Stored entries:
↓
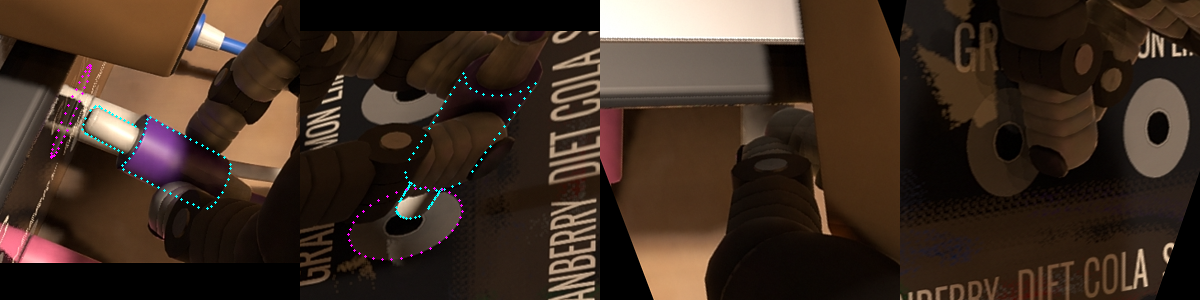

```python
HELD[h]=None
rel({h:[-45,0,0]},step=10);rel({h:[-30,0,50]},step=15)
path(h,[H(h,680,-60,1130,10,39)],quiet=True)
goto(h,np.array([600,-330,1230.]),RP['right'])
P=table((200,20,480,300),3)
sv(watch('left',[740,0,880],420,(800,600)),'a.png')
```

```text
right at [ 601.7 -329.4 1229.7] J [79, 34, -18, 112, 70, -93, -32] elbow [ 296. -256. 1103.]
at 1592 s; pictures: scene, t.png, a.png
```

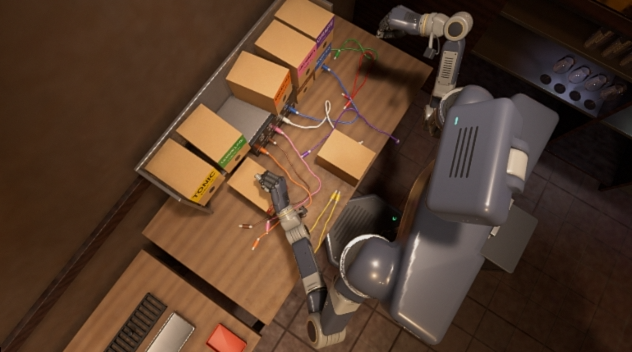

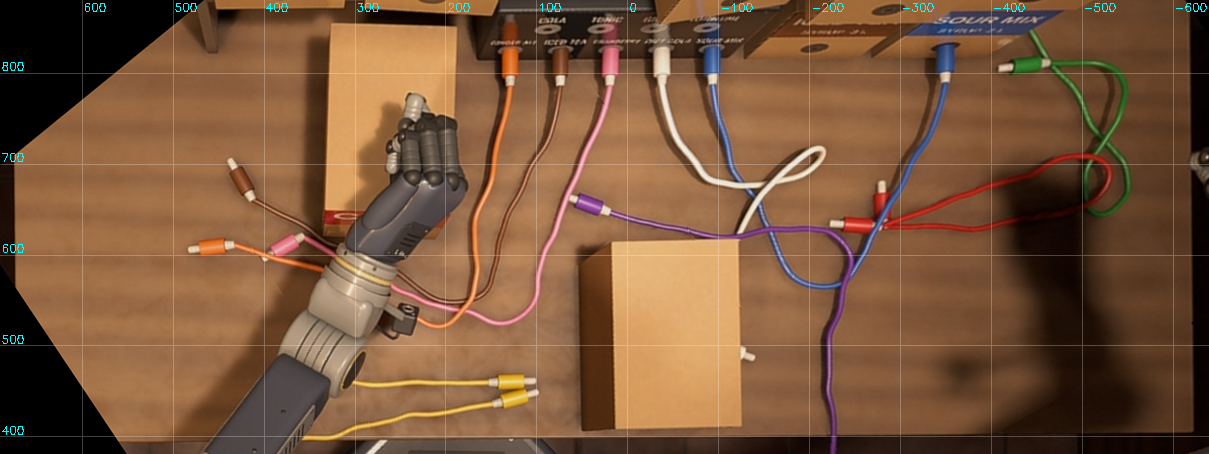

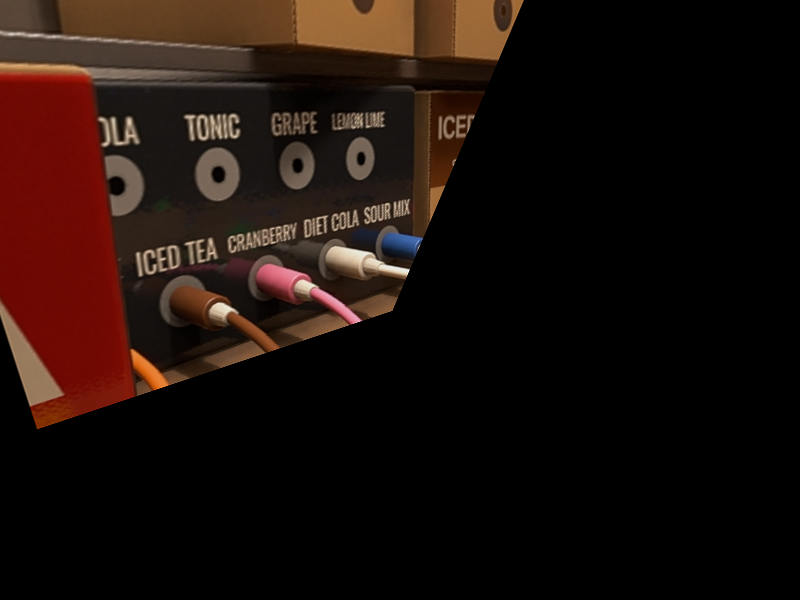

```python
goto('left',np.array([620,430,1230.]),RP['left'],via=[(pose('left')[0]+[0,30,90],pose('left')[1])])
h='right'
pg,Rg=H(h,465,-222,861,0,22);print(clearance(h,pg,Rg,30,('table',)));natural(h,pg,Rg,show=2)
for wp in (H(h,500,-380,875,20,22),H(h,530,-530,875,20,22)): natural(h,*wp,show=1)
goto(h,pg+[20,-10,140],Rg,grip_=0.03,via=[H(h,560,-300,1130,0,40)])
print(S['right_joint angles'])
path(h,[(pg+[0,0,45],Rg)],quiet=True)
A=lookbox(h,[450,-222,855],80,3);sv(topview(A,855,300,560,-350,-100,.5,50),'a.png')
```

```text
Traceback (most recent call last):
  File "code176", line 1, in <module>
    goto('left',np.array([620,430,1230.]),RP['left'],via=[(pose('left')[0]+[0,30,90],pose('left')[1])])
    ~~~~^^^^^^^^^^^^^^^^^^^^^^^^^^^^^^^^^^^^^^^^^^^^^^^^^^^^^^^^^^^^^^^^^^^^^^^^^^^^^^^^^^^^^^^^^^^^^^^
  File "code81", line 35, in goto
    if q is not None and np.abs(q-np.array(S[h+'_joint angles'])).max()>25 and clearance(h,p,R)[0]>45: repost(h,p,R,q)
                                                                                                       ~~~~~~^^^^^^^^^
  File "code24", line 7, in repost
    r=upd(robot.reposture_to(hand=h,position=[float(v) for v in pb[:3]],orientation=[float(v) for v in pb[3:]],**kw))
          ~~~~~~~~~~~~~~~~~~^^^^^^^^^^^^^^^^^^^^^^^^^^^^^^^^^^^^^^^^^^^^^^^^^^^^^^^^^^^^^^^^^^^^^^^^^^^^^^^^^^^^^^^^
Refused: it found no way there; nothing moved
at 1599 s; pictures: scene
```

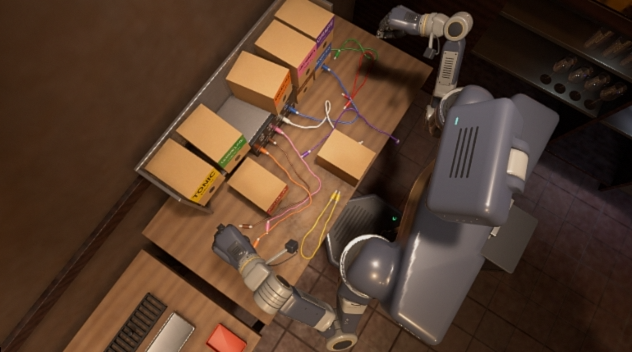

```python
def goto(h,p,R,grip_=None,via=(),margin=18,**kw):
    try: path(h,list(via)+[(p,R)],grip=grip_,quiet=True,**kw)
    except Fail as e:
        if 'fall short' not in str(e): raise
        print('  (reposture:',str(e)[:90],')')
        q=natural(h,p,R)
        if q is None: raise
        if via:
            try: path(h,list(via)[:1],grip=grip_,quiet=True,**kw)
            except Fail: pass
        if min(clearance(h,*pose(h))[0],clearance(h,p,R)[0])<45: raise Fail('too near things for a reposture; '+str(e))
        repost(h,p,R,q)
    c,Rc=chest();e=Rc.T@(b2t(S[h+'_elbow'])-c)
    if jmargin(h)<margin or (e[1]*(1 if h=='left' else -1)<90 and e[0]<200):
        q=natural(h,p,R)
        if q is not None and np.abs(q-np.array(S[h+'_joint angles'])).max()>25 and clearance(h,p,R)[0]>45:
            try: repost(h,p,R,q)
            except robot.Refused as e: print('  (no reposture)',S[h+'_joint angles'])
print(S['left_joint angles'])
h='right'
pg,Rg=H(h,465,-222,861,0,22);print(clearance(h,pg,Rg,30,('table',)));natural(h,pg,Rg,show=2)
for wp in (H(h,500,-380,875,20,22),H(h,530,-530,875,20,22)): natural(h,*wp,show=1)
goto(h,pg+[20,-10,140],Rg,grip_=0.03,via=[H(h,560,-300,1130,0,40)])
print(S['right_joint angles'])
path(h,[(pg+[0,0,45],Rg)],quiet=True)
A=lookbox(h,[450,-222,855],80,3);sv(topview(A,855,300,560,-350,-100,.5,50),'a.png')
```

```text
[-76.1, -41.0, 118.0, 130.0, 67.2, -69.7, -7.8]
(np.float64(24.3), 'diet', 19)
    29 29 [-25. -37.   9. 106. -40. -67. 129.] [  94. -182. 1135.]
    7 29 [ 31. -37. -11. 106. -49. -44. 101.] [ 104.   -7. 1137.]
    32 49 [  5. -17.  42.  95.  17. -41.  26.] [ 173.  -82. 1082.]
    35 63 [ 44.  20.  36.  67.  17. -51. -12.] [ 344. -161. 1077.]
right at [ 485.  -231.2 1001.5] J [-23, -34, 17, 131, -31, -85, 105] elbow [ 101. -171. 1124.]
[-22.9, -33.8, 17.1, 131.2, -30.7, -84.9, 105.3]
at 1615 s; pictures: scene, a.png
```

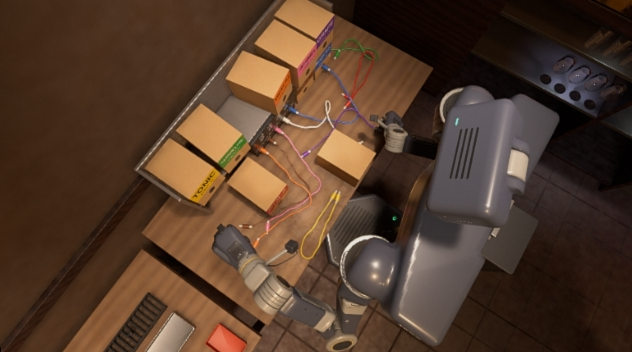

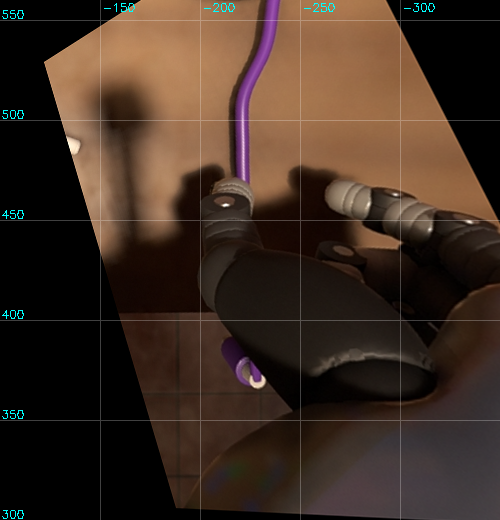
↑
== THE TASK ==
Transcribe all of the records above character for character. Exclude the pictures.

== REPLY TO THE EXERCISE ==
```python
HELD[h]=None
rel({h:[-45,0,0]},step=10);rel({h:[-30,0,50]},step=15)
path(h,[H(h,680,-60,1130,10,39)],quiet=True)
goto(h,np.array([600,-330,1230.]),RP['right'])
P=table((200,20,480,300),3)
sv(watch('left',[740,0,880],420,(800,600)),'a.png')
```

```text
right at [ 601.7 -329.4 1229.7] J [79, 34, -18, 112, 70, -93, -32] elbow [ 296. -256. 1103.]
at 1592 s; pictures: scene, t.png, a.png
```




```python
goto('left',np.array([620,430,1230.]),RP['left'],via=[(pose('left')[0]+[0,30,90],pose('left')[1])])
h='right'
pg,Rg=H(h,465,-222,861,0,22);print(clearance(h,pg,Rg,30,('table',)));natural(h,pg,Rg,show=2)
for wp in (H(h,500,-380,875,20,22),H(h,530,-530,875,20,22)): natural(h,*wp,show=1)
goto(h,pg+[20,-10,140],Rg,grip_=0.03,via=[H(h,560,-300,1130,0,40)])
print(S['right_joint angles'])
path(h,[(pg+[0,0,45],Rg)],quiet=True)
A=lookbox(h,[450,-222,855],80,3);sv(topview(A,855,300,560,-350,-100,.5,50),'a.png')
```

```text
Traceback (most recent call last):
  File "code176", line 1, in <module>
    goto('left',np.array([620,430,1230.]),RP['left'],via=[(pose('left')[0]+[0,30,90],pose('left')[1])])
    ~~~~^^^^^^^^^^^^^^^^^^^^^^^^^^^^^^^^^^^^^^^^^^^^^^^^^^^^^^^^^^^^^^^^^^^^^^^^^^^^^^^^^^^^^^^^^^^^^^^
  File "code81", line 35, in goto
    if q is not None and np.abs(q-np.array(S[h+'_joint angles'])).max()>25 and clearance(h,p,R)[0]>45: repost(h,p,R,q)
                                                                                                       ~~~~~~^^^^^^^^^
  File "code24", line 7, in repost
    r=upd(robot.reposture_to(hand=h,position=[float(v) for v in pb[:3]],orientation=[float(v) for v in pb[3:]],**kw))
          ~~~~~~~~~~~~~~~~~~^^^^^^^^^^^^^^^^^^^^^^^^^^^^^^^^^^^^^^^^^^^^^^^^^^^^^^^^^^^^^^^^^^^^^^^^^^^^^^^^^^^^^^^^
Refused: it found no way there; nothing moved
at 1599 s; pictures: scene
```


```python
def goto(h,p,R,grip_=None,via=(),margin=18,**kw):
    try: path(h,list(via)+[(p,R)],grip=grip_,quiet=True,**kw)
    except Fail as e:
        if 'fall short' not in str(e): raise
        print('  (reposture:',str(e)[:90],')')
        q=natural(h,p,R)
        if q is None: raise
        if via:
            try: path(h,list(via)[:1],grip=grip_,quiet=True,**kw)
            except Fail: pass
        if min(clearance(h,*pose(h))[0],clearance(h,p,R)[0])<45: raise Fail('too near things for a reposture; '+str(e))
        repost(h,p,R,q)
    c,Rc=chest();e=Rc.T@(b2t(S[h+'_elbow'])-c)
    if jmargin(h)<margin or (e[1]*(1 if h=='left' else -1)<90 and e[0]<200):
        q=natural(h,p,R)
        if q is not None and np.abs(q-np.array(S[h+'_joint angles'])).max()>25 and clearance(h,p,R)[0]>45:
            try: repost(h,p,R,q)
            except robot.Refused as e: print('  (no reposture)',S[h+'_joint angles'])
print(S['left_joint angles'])
h='right'
pg,Rg=H(h,465,-222,861,0,22);print(clearance(h,pg,Rg,30,('table',)));natural(h,pg,Rg,show=2)
for wp in (H(h,500,-380,875,20,22),H(h,530,-530,875,20,22)): natural(h,*wp,show=1)
goto(h,pg+[20,-10,140],Rg,grip_=0.03,via=[H(h,560,-300,1130,0,40)])
print(S['right_joint angles'])
path(h,[(pg+[0,0,45],Rg)],quiet=True)
A=lookbox(h,[450,-222,855],80,3);sv(topview(A,855,300,560,-350,-100,.5,50),'a.png')
```

```text
[-76.1, -41.0, 118.0, 130.0, 67.2, -69.7, -7.8]
(np.float64(24.3), 'diet', 19)
    29 29 [-25. -37.   9. 106. -40. -67. 129.] [  94. -182. 1135.]
    7 29 [ 31. -37. -11. 106. -49. -44. 101.] [ 104.   -7. 1137.]
    32 49 [  5. -17.  42.  95.  17. -41.  26.] [ 173.  -82. 1082.]
    35 63 [ 44.  20.  36.  67.  17. -51. -12.] [ 344. -161. 1077.]
right at [ 485.  -231.2 1001.5] J [-23, -34, 17, 131, -31, -85, 105] elbow [ 101. -171. 1124.]
[-22.9, -33.8, 17.1, 131.2, -30.7, -84.9, 105.3]
at 1615 s; pictures: scene, a.png
```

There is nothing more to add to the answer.